Do you ever get inspired to make your favourite restaurant meals at home? I have been especially inspired lately, because we have not really been eating out since this pandemic started (with the exception of 2 times).
Sometimes I accidentally create new recipes. Some definitely don’t turn out…but to my surprise some actually do!
This months Recipe Redux theme is a ‘Vacation-Inspired Theme’, encouraging members to create a recipe with an ingredient that they’ve seen on their summer travels.
I’ve taken a few small trips this summer, however nowhere too far. The furthest was a long-weekend trip to Boston. However the most memorable trips I’ve taken this summer were around my own backyard, in Ontario. Exploring places in cottage country to cool neighbourhoods in Toronto, to Prince Edward County wineries – Ontario has so many hidden gems.
Have you tried farro before? It’s one of the oldest grains in existence! It has a higher fiber and protein content than common wheat. In one-quarter cup serving of uncooked farro provides 200 calories’ worth of energy, along with 7 g each of fibre and protein, as well as 10% of your daily iron needs. In this salad, I’ve combined farro with lentils along with heaps of roasted vegetables. Now you’ve got a nutty and chewy filling entree salad. Enjoy!

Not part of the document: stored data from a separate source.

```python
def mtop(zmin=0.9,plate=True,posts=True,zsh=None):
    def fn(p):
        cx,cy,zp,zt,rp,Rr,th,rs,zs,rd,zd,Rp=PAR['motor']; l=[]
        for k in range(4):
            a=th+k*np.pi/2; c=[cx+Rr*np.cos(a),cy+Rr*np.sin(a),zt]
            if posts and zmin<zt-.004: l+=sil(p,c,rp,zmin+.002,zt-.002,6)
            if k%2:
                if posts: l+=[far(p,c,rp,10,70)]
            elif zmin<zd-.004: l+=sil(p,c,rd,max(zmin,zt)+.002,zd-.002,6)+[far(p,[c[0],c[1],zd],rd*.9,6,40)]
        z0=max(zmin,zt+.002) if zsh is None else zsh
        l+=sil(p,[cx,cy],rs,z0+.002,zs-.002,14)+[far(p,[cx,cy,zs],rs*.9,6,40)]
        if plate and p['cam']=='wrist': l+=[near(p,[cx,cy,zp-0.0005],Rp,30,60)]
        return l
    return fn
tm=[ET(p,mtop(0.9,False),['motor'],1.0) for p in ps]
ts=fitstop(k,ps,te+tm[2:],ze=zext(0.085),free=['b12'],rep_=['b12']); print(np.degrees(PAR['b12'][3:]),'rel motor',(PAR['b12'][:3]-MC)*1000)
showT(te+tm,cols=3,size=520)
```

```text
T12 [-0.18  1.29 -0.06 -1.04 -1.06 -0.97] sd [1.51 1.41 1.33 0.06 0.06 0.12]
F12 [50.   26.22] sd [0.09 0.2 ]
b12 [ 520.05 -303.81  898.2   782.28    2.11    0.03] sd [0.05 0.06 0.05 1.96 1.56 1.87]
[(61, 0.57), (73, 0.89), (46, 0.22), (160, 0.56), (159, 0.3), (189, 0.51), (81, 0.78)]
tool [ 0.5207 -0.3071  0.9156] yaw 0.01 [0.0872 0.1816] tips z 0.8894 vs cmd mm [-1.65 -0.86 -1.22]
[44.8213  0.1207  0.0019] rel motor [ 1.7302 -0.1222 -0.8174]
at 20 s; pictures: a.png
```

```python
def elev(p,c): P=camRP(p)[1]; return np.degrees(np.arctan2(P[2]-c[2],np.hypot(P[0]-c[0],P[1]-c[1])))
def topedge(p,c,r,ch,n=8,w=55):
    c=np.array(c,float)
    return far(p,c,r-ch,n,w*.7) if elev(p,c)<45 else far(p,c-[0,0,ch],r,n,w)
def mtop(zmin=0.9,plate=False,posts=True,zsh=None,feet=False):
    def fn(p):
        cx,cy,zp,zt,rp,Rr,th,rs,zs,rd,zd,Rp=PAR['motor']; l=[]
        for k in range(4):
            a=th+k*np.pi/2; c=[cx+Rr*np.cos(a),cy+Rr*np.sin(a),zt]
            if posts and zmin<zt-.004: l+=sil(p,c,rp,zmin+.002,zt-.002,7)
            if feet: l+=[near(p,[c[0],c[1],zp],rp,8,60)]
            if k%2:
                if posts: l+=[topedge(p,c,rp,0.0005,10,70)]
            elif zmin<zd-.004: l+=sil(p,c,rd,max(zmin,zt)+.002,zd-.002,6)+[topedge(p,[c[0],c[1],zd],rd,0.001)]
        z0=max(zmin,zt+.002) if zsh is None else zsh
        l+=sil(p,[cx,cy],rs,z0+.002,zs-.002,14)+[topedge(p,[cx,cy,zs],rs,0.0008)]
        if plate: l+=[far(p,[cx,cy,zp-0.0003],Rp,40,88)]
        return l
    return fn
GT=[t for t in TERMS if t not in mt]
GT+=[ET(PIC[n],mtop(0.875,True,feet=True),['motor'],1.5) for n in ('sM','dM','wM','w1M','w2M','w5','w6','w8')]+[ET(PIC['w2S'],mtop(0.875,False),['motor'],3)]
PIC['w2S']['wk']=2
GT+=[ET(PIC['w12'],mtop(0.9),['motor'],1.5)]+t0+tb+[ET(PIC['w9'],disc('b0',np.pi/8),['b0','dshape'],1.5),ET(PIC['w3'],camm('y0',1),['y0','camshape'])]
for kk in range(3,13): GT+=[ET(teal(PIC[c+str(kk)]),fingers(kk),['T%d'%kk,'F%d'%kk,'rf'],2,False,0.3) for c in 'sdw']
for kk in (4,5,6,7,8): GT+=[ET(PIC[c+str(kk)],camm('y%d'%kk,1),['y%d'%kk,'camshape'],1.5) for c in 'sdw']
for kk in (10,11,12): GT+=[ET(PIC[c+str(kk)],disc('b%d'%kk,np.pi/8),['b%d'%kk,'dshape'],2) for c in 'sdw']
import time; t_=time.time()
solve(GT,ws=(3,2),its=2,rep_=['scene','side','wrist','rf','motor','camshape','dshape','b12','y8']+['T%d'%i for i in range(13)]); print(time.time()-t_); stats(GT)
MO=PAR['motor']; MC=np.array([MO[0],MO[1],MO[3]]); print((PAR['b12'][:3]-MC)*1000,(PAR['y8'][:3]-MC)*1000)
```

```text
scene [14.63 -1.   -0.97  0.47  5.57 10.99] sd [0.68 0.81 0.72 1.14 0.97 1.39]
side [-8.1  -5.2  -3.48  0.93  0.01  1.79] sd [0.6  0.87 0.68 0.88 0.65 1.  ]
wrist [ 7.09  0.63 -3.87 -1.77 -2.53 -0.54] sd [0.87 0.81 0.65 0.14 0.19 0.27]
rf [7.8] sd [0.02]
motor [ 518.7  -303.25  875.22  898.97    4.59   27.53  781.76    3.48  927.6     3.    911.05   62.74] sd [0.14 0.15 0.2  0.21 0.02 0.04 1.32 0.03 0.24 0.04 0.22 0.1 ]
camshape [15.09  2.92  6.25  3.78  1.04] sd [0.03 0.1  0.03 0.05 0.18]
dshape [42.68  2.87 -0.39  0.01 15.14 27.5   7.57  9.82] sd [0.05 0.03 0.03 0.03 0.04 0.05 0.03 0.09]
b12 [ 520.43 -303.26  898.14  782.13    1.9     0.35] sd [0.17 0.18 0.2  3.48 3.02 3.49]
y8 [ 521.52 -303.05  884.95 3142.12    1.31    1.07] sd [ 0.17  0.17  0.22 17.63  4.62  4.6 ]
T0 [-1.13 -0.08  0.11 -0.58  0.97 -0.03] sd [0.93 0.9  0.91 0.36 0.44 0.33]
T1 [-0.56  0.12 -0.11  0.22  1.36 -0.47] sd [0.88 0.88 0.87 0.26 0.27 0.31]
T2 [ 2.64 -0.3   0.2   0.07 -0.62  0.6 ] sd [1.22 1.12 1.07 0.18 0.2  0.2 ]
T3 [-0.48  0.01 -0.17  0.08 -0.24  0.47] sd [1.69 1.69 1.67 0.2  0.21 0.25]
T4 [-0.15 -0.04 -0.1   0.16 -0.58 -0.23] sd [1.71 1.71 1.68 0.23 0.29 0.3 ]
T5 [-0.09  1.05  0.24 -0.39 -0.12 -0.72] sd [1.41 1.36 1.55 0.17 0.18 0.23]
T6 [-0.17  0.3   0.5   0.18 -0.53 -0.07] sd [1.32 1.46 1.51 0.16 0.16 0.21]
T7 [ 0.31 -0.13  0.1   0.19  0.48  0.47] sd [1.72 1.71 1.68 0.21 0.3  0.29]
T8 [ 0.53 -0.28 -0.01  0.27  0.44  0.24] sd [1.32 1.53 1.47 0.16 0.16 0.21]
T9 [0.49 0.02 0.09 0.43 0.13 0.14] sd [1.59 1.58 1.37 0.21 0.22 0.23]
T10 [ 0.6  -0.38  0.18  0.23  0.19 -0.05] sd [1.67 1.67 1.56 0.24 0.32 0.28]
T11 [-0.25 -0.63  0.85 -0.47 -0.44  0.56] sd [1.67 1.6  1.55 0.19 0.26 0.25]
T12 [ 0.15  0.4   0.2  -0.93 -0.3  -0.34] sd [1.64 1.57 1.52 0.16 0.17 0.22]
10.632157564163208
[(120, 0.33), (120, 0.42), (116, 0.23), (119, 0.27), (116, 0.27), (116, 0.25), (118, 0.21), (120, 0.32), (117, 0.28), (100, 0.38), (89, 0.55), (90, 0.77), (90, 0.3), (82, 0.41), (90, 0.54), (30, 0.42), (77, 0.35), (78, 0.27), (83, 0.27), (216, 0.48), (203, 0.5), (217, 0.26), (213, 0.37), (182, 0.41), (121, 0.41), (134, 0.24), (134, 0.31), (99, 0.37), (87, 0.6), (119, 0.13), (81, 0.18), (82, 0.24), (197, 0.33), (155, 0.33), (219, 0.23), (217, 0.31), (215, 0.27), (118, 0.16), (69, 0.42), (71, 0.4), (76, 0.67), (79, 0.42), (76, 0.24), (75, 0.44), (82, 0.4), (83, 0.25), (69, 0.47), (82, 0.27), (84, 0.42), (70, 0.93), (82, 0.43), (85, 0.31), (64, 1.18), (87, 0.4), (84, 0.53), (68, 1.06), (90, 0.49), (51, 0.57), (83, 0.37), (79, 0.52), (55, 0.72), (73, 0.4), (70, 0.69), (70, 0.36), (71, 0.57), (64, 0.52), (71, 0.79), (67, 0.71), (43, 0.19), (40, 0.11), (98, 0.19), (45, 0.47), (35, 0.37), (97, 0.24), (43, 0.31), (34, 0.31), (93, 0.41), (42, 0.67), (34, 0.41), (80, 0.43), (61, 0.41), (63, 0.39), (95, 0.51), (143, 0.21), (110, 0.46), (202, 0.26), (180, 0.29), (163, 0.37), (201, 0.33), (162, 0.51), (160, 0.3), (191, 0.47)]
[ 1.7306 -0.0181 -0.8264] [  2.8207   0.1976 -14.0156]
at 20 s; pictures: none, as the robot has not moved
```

A omnivore-approved!! My boyfriend (who enjoys both meat and vegetarian meals) states that this salad is a favourite of his – not only for it’s delicious taste but for how hearty it is! Let’s give thanks to the satiating power of a few nutrient-rich vegetarian ingredients – lentils, barley, almonds, apples and leafy greens! I love how simple and easy this is to make. A summer must-try!
Time = $$! I’ve been capitalizing on easy and quick recipes recently as my life seems to be getting increasingly busy! However I still hold preparing my own meals at home to be a priority. One of the most over-looked etiologies contributing to our current state of health in Western culture is the number of meals we prepare at home.